Theou Olga, Tan Edwin C K, Bell J Simon, Emery Tina, Robson Leonie, Morley John E, Rockwood Kenneth, Visvanathan Renuka
National Health and Medical Research Council Centre of Research Excellence, Trans-disciplinary Frailty Research to Achieve Healthy Aging, South Australia, Australia.
Geriatric Medicine, Dalhousie University and Nova Scotia Health Authority, Halifax, Nova Scotia, Canada.
J Am Geriatr Soc. 2016 Nov;64(11):e207-e212. doi: 10.1111/jgs.14490. Epub 2016 Oct 26.
To compare the FRAIL-NH scale with the Frailty Index in assessing frailty in residential aged care facilities.
Cross-sectional.
Six Australian residential aged care facilities.
Individuals aged 65 and older (N = 383, mean aged 87.5 ± 6.2, 77.5% female).

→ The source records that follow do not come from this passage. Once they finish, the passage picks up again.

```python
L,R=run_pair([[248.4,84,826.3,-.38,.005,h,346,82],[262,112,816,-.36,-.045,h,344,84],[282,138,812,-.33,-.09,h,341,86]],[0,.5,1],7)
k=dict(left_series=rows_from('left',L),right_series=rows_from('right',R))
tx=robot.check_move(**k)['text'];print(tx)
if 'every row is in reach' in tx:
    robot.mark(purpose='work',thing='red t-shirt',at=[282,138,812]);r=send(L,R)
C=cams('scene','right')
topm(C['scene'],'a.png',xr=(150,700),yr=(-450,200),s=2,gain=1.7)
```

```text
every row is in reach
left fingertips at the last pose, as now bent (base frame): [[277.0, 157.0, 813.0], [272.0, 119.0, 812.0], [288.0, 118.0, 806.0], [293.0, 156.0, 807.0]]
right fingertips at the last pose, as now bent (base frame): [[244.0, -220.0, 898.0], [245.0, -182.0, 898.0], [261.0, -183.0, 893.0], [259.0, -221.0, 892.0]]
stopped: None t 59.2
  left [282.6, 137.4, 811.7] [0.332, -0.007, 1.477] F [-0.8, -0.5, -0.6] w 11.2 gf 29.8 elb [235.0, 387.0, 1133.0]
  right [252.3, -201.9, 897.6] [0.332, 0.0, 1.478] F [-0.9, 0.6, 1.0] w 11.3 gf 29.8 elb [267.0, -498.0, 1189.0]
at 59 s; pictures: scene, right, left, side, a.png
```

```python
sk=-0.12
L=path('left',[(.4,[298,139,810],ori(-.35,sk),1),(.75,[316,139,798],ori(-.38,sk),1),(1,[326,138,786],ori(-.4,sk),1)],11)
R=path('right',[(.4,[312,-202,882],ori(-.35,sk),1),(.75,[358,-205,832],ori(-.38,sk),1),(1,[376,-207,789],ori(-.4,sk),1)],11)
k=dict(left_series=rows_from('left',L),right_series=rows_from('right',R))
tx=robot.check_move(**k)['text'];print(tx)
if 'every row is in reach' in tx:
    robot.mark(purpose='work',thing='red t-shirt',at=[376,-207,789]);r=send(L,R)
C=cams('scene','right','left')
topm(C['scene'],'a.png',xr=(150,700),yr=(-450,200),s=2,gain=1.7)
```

Frailty was assessed using the 66-item Frailty Index and the FRAIL-NH scale. Other measures examined were dementia diagnosis, level of care, resident satisfaction with care, nurse-reported resident quality of life, neuropsychiatric symptoms, and professional caregiver burden.
The FRAIL-NH scale was significantly associated with the Frailty Index (correlation coefficient = 0.81, P < .001). Based on the Frailty Index, 60.8% of participants were categorized as frail and 24.4% as most frail. Based on the FRAIL-NH, 37.5% of participants were classified as frail and 35.9% as most frail. Women were assessed as being frailer than men using both tools (P = .006 for FI; P = .03 for FRAIL-NH). Frailty Index levels were higher in participants aged 95 and older (0.39 ± 0.13) than in those aged younger than 85 (0.33 ± 0.13; P = .008) and in participants born outside Australia (0.38 ± 0.13) than in those born in Australia (0.34 ± 0.13; P = .01). Both frailty tools were associated with most characteristics that would indicate higher care needs, with the Frailty Index having stronger associations with all of these measures.
The FRAIL-NH scale is a simple and practical method to screen for frailty in residential aged care facilities.
比较FRAIL-NH量表与衰弱指数在评估老年护理机构中衰弱情况的差异。
横断面研究。
澳大利亚六家老年护理机构。
65岁及以上的个体(N = 383,平均年龄87.5±6.2岁,女性占77.5%)。
使用66项衰弱指数和FRAIL-NH量表评估衰弱情况。其他检查指标包括痴呆诊断、护理级别、居民对护理的满意度、护士报告的居民生活质量、神经精神症状以及专业护理人员负担。
FRAIL-NH量表与衰弱指数显著相关(相关系数 = 0.81,P <.001)。根据衰弱指数,60.8%的参与者被归类为衰弱,24.4%为最衰弱。根据FRAIL-NH量表,37.5%的参与者被归类为衰弱,35.9%为最衰弱。使用两种工具评估,女性均被认为比男性更衰弱(衰弱指数P =.006;FRAIL-NH量表P =.03)。95岁及以上参与者的衰弱指数水平(0.39±0.13)高于85岁以下参与者(0.33±0.13;P =.008),出生在澳大利亚境外的参与者(0.38±0.13)高于出生在澳大利亚的参与者(0.34±0.13;P =.01)。两种衰弱评估工具均与大多数表明更高护理需求的特征相关,衰弱指数与所有这些指标的相关性更强。
FRAIL-NH量表是一种筛查老年护理机构中衰弱情况的简单实用方法。